Le mécanisme est simple mais politiquement sensible.
Le FSH est alimenté par le « 2 % », une contribution assise sur la masse salariale, historiquement sanctuarisée par les partenaires sociaux pour financer l’accession à la propriété et des politiques de logement définies paritairement.
Désormais, une part bien plus importante de cette ressource est redirigée vers l’aide au logement gérée par le gouvernement.
À partir des chiffres cités en séance, l’ordre de grandeur peut être estimé : si 30 % du produit du « 2 % » représentent environ 3,5 à 4 milliards de francs, l’enveloppe globale concernée se situerait entre 11,7 et 13,3 milliards par an. Le passage de 15 % à 30 % correspond donc à un effort supplémentaire de l’ordre de 1,8 à 2 milliards de francs par an, prélevés sur le FSH sur la période 2026–2028.
Autrement dit, pour financer l’aide au logement, ce sont environ deux milliards de francs supplémentaires par an qui sont retirés au fonds paritaire par rapport au plafond initialement prévu.
Le cœur de la contestation est là : une contribution créée par les partenaires sociaux pour préparer l’avenir (logement, accession, stabilité) est désormais utilisée pour financer une dépense courante du gouvernement, transformant un outil paritaire en variable d’ajustement budgétaire au service de politiques sociales assumées par les seuls actifs.
Le point de rupture : la question de la concertation
Au-delà des montants, c’est la méthode qui a cristallisé les tensions. En séance, Pétélo Sao a dénoncé le fait que le gouvernement ait laissé entendre publiquement que la mesure avait été concertée avec le FSH. « On a parlé dans la presse en disant que ça a été concerté avec le FSH », a-t-il relevé, estimant que le problème n’était pas seulement technique, mais bien politique.
Philippe Dunoyer a, de son côté, reconnu que le plafond des 15 % était devenu intenable au regard de l’explosion du dispositif d’aide au logement, tout en soulignant le caractère contraint de la décision.

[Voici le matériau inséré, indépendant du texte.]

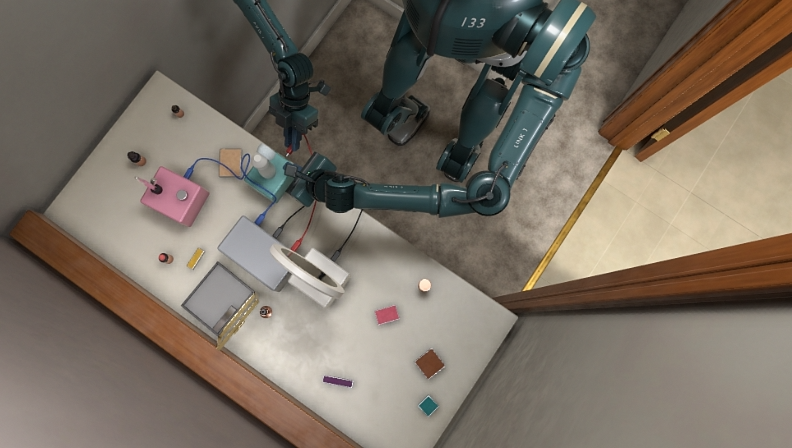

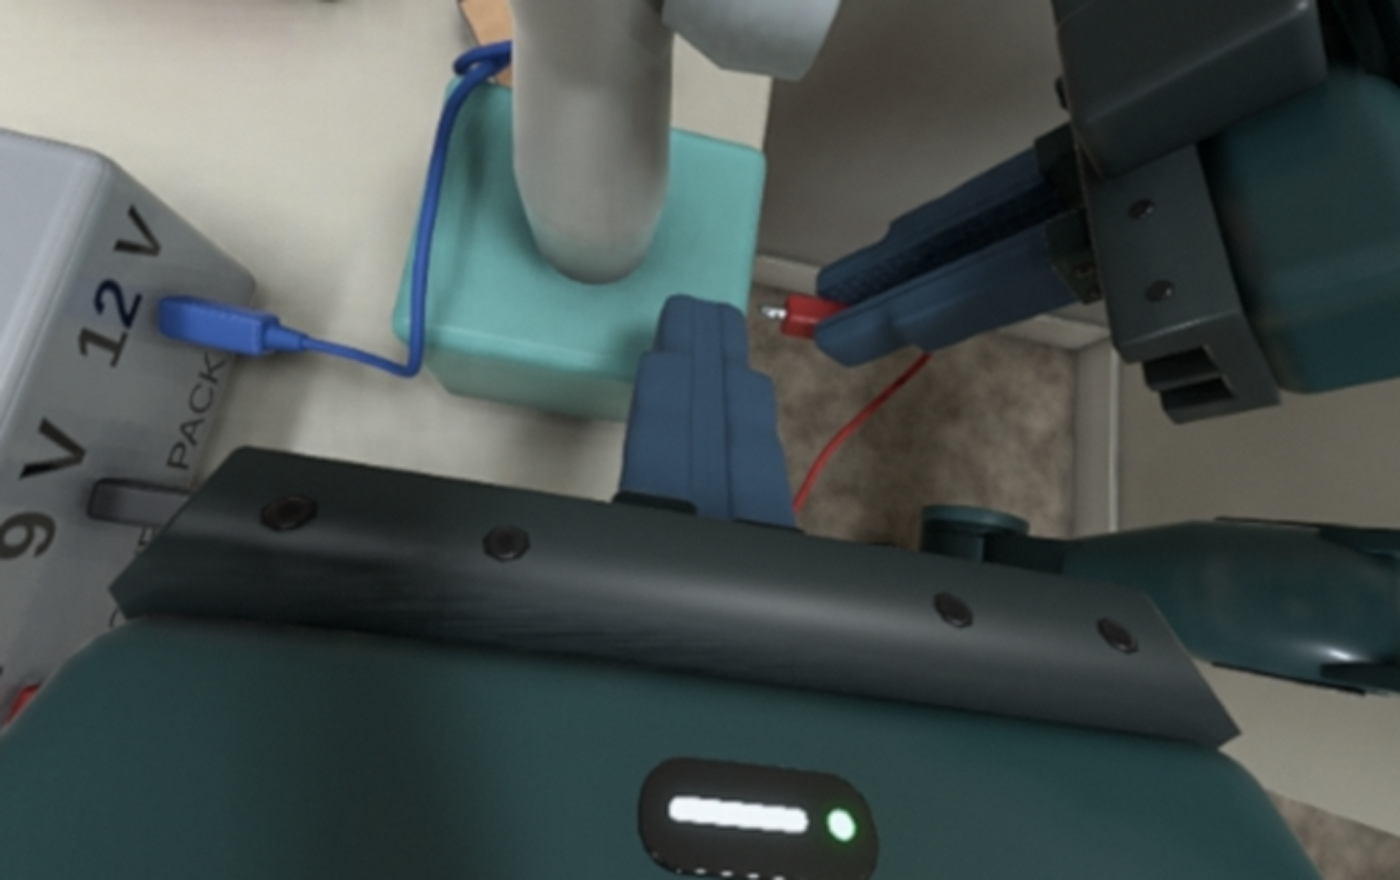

Mais la fracture s’est accentuée avec l’intervention de Philippe Blaise. L’élu a affirmé avoir contacté directement le FSH et assuré que celui-ci n’avait jamais donné son accord pour que la mesure soit présentée comme concertée. Selon lui, le fonds s’était dit prêt à envisager une contribution exceptionnelle, sous conditions strictes, mais certainement pas une ponction automatique doublée sur plusieurs années.
Deux lectures s’opposent donc frontalement : pour les porteurs de l’amendement, le FSH comprend l’urgence et participe à l’effort ; pour les partenaires sociaux, la décision relève d’un passage en force et d’une présentation contestable de la réalité des échanges.
Une décision aux effets politiques durables
Sur le plan strictement budgétaire, la manœuvre permet de stabiliser, à court terme, le financement de l’aide au logement. Mais politiquement, elle pose une question plus large : peut-on durablement compenser les dérives d’un dispositif en ponctionnant un fonds paritaire construit par accord social ?
Les partenaires sociaux redoutent un précédent. Si le « 2 % » peut être mobilisé aujourd’hui pour combler un déficit, qu’est-ce qui empêcherait demain d’autres redéploiements similaires sur des dispositifs financés par le travail ?
Au fond, le débat ne porte pas sur la légitimité de l’aide au logement, dont chacun reconnaît l’utilité sociale, mais sur le choix opéré pour la financer. Comme l’a résumé un élu en coulisses :
on n’a pas trouvé de nouvelle ressource, on a déplacé la facture.
Et ce déplacement, pour les trois prochaines années au moins, repose sur un prélèvement assis sur le travail, au prix d’une rupture de confiance avec les partenaires sociaux.